Joseph Reilly lost his vacation home here last year when he was out of work and stopped paying his mortgage. The bank took the house and sold it. Mr. Reilly thought that was the end of it.
In June, he learned otherwise. A phone call informed him of a court judgment against him for $192,576.71.
It turned out that at a foreclosure sale, his former house fetched less than a quarter of what Mr. Reilly owed on it. His bank sued him for the rest.
The result was a foreclosure hangover that homeowners rarely anticipate but increasingly face: a "deficiency judgment."
The increase in deficiency judgments has sparked a growing secondary market. Sophisticated investors are "ravenous for this debt and ramping up their purchases," says Jeffrey Shachat, a managing director at Arca Capital Partners LLC, a Palo Alto, Calif., firm that finances distressed-debt deals. He says deficiency judgments will eventually be bundled into packages that resemble mortgage-backed securities.
Because most targets have scant savings, the judgments sell for only about two cents on the dollar, versus seven cents for credit-card debt, according to debt-industry brokers.
Silverleaf Advisors LLC, a Miami private-equity firm, is one investor in battered mortgage debt. Instead of buying ready-made deficiency judgments, it buys banks' soured mortgages and goes to court itself to get judgments for debt that remains after foreclosure sales.
Silverleaf says its collection efforts are limited. "We are waiting for the economy to somewhat heal so that it's a better time to go after people," says Douglas Hannah, managing director of Silverleaf.
Investors know that most states allow up to 20 years to try to collect the debts, ample time for the borrowers to get back on their feet. Meanwhile, the debts grow at about an 8% interest rate, depending on the state.

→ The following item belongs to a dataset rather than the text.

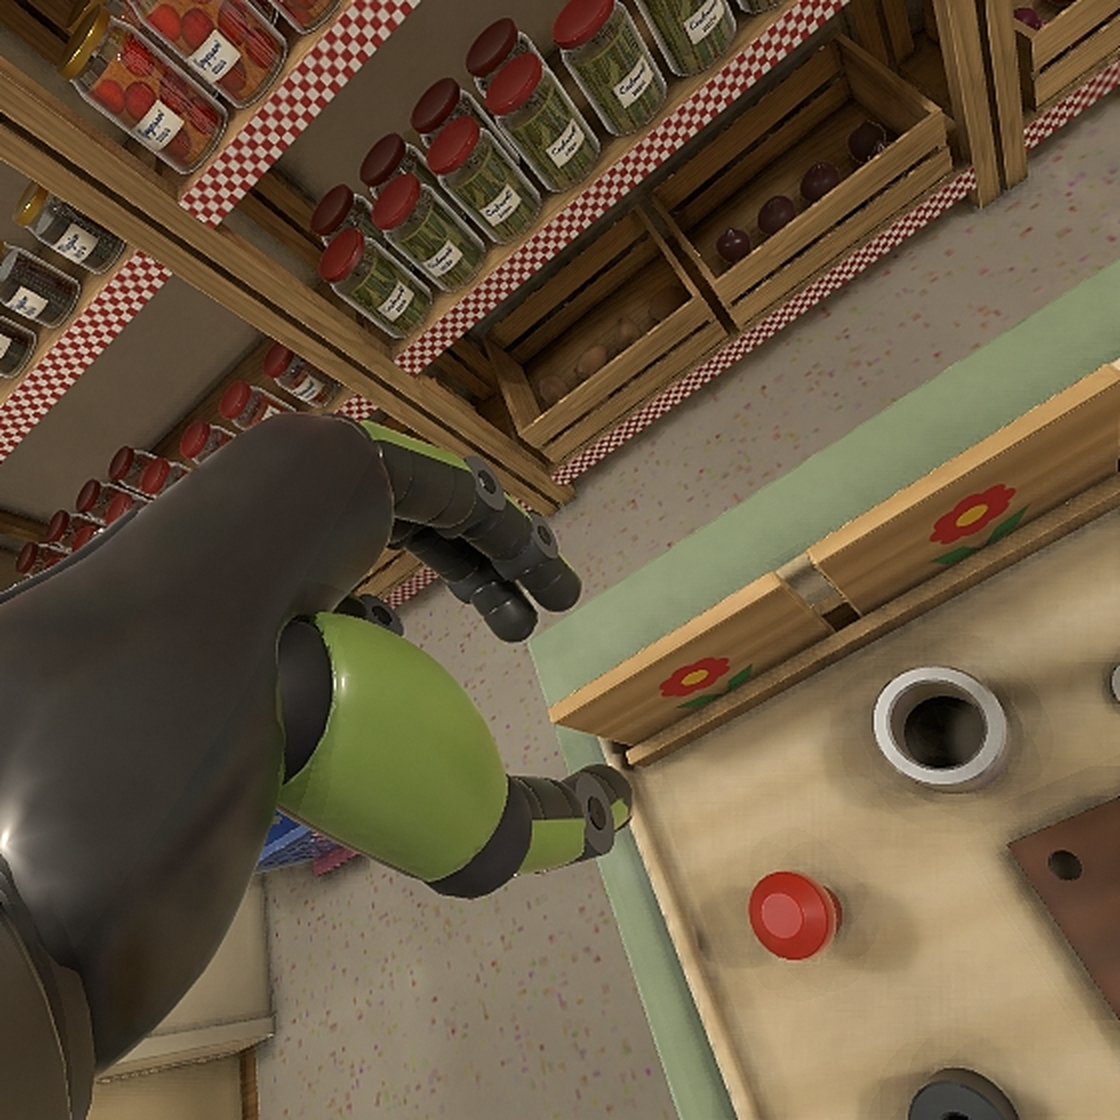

Walking away from your mortgage just got a lot scarier
We've been touting the benefits of walking away from an underwater mortgage here for years.
Of course, as we noted, there's one catch: "recourse debt." The laws vary greatly by state, but often (as in California, I believe, but I'm not a lawyer, so consult one) purchase loans are non-recourse while refinance loans are recourse. Recourse debt means the banks can sue you many years after a foreclosure for the loss they took.
For a while, it looked like this recourse risk was only theoretical, as the banks were overwhelmed with an operational deluge and political pushback on targeting the poor. Now, it seems, that has changed.
Wall Street Journal: House is gone, but debt lives on.
If you have a recourse mortgage, you're probably better off trying to short-sell the house and getting the bank to release your deficiency liability in writing. Banks will do this in a short sale but you have to ask.
The best strategy of all for deeply underwater homeowners is to take advantage of the FHA's great new FHA "Bail and Buy" program. Under FHA Bail and Buy, you short-sell your underwater house, then you get a 3.5% down, taxpayer-guaranteed loan to buy another house at current market prices. WINNING!!!